I use different clocks depending on the song, I usually do custom so that I can have more control over the tempo of the song, but I don't know if I should be using custom clock speeds or not, if not then I can do the block transfer thing to get a tempo relatively close to what I want (9xx for even lines and Fxx for odd lines in Deflemask)
From a programming perspective, it's just easier to stick with vsync timing (60hz). Though in my book, multiples of 60hz (using the TIMER to do this) would be an ok trade off; 120hz, 180hz. Something with a fixed interval in the whole frame (which relates to game loop and logic). Anything higher than 60hz requires special interrupts. And anything
not multiple of 60hz means the music engine has to drift out of sync with the game logic (not to mean out of sync with playing music; just where that music engine will get called relative to a frame logic layout). It can complicate things. It has its own overhead (cpu resource). It can imposed limitations in strange ways (because of timing). 60hz and 120hz are nicer options to work with. 60hz being optimal (NTSC setting for deflemask).
Michirin9801:
Have you seen this trick before:
http://www.pcedev.net/audio/sub_waveform6.xmIf you load it up in a tracker, check out pattern #2 first (it only has two channels playing). See how the waveforms are setup? The main waveform is a triangle wave and the other is a saw wave (with a delay onset). The triangle samples exist only in the upper band of the amplitude range. The saw waveform is played on the other channel, and only has samples in the lower band of the amplitude range. Can you guess why? Normally when you play samples, their amplitudes add together. Having them in separate ranges (positive range vs negative range), you get a more pronounced effect as they add together. Channel 4 is the main sound, and channel 2 is used to
subtract from the main channel's waveform shape. Volume envelopes are used for emphasis (like controlling the amplitude of a modulator affecting a carrier wave). And the final step is pitch sliding. If you've ever looked at some synths waveform output, it looks like to waveforms going out of phase from one another (besides other stuff happening). So if you look at the channel, there are very precise pitch sliding FX to control how the subtractive channel is in phase with the main channel (instead of letting it endlessly drift). This is difficult to do in a tracker, because the depth if pitch sliding directly depends on the main channels note or frequency - and without macros, it has to be done manually for every note or chord.

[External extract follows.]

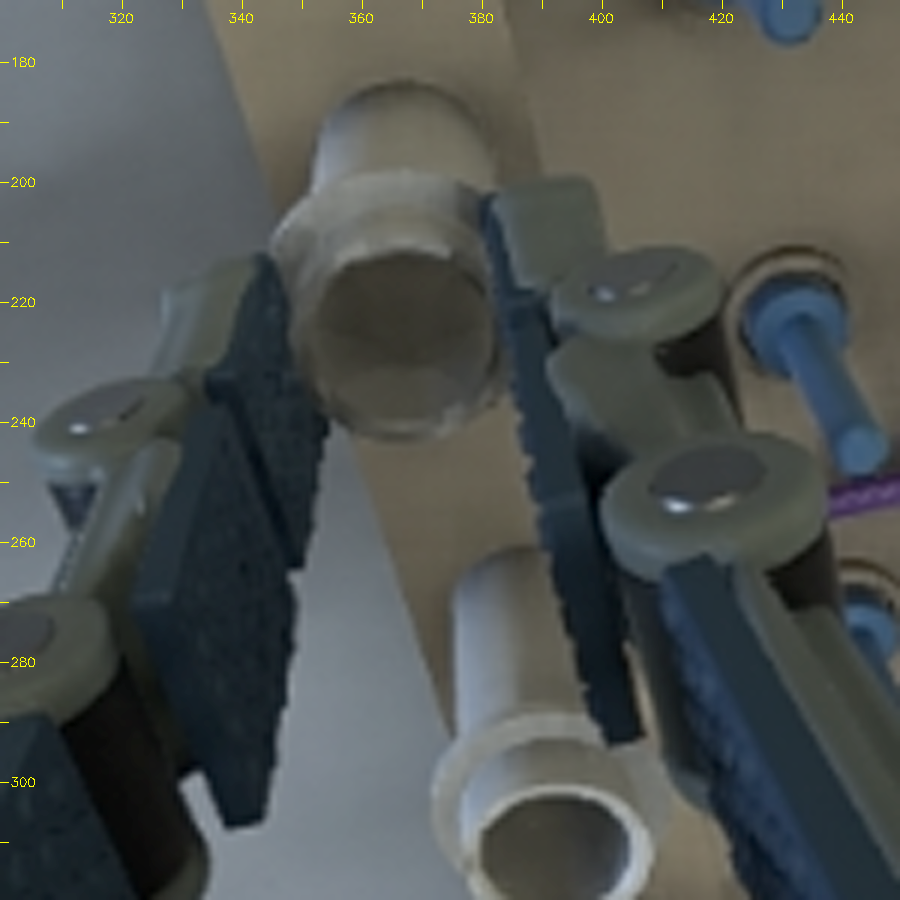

The lower the note, the bigger the steps need to be in the pitch FX column. Think of it as specialized version of detuning two channels.
Now check out pattern #1, only two channels are doing this effect but it's distinct enough to be heard in a chord - giving the whole chord a timbre like effect when the other contributing channels have no timbre change at all. I call it
subtractive waveform phasing. But I'm sure it has a real name, as someone has probably already thought of the idea.